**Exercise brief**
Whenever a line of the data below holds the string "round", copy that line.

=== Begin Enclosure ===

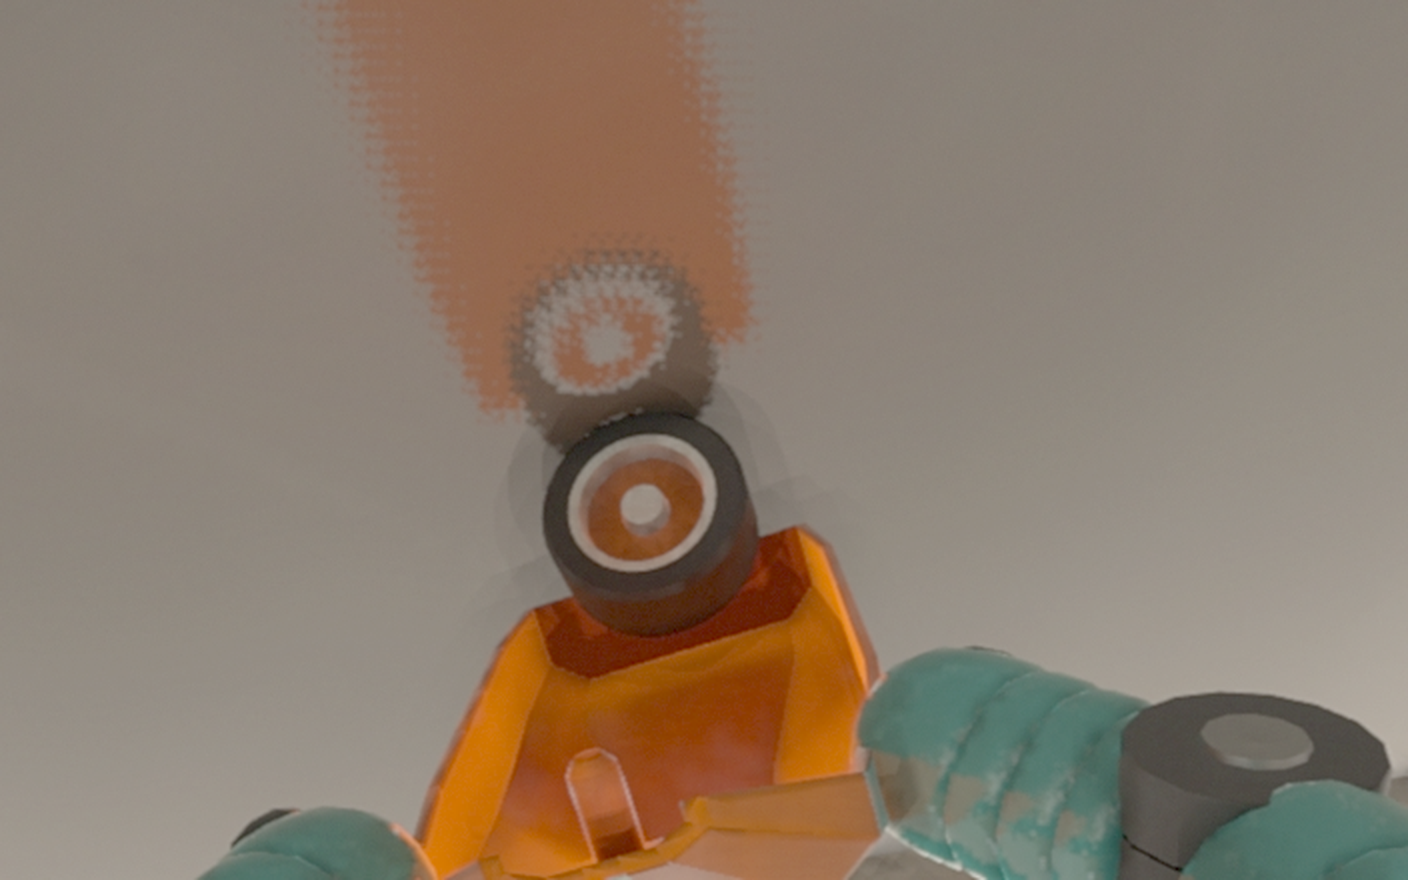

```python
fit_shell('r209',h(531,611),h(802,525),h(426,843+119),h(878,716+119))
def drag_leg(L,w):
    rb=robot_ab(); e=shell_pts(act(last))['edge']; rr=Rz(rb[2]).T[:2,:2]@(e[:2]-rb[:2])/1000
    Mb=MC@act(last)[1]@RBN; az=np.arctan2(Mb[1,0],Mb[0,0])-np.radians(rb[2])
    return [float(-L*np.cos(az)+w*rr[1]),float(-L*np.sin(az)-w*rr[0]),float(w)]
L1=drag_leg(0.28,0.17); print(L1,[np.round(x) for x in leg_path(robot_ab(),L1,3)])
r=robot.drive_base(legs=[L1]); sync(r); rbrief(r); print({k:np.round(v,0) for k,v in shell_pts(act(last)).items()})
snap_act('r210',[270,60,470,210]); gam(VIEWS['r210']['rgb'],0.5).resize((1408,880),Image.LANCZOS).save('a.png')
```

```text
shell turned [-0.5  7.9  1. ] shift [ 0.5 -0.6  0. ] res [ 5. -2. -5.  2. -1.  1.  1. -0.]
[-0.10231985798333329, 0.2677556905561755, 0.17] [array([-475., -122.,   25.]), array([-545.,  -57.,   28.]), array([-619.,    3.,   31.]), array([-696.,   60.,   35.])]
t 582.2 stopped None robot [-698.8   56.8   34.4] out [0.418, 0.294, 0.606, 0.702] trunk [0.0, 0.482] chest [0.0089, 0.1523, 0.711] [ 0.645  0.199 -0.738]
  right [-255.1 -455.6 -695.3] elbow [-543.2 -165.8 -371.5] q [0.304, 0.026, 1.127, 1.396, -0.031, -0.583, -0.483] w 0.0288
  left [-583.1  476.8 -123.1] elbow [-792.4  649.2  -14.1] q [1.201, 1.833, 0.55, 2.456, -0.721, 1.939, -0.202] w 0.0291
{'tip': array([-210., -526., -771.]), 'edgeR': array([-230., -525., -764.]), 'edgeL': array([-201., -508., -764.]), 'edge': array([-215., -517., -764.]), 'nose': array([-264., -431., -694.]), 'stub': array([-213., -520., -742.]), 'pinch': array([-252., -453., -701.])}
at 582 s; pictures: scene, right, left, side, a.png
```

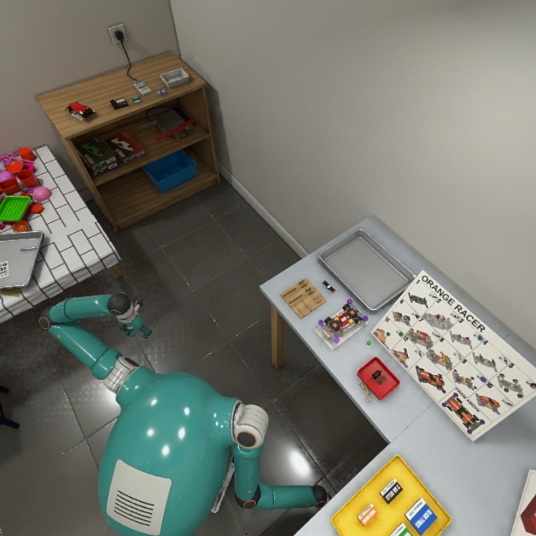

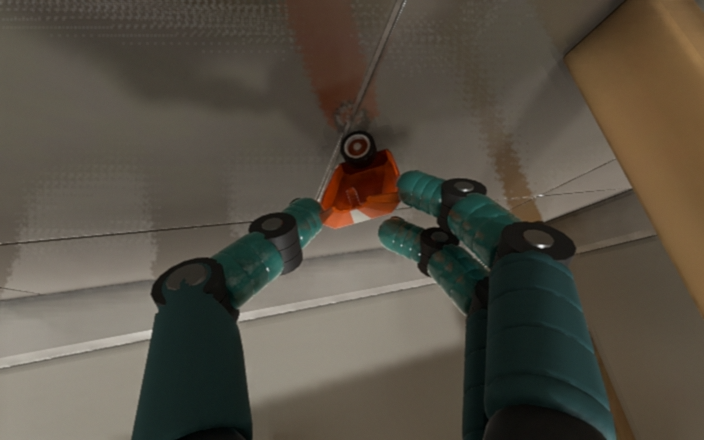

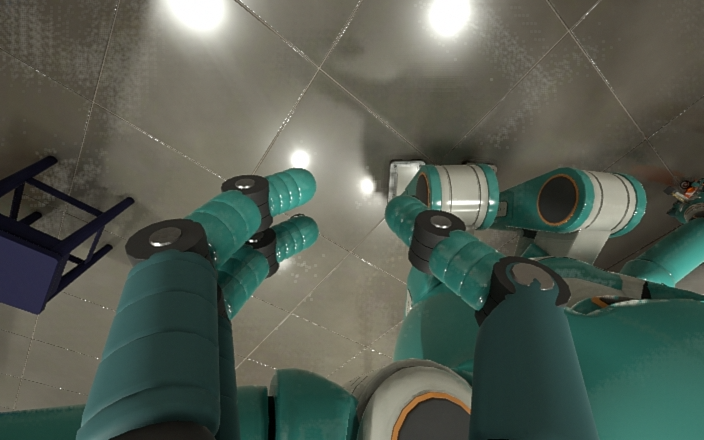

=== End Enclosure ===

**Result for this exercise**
L1=drag_leg(0.28,0.17); print(L1,[np.round(x) for x in leg_path(robot_ab(),L1,3)])
r=robot.drive_base(legs=[L1]); sync(r); rbrief(r); print({k:np.round(v,0) for k,v in shell_pts(act(last)).items()})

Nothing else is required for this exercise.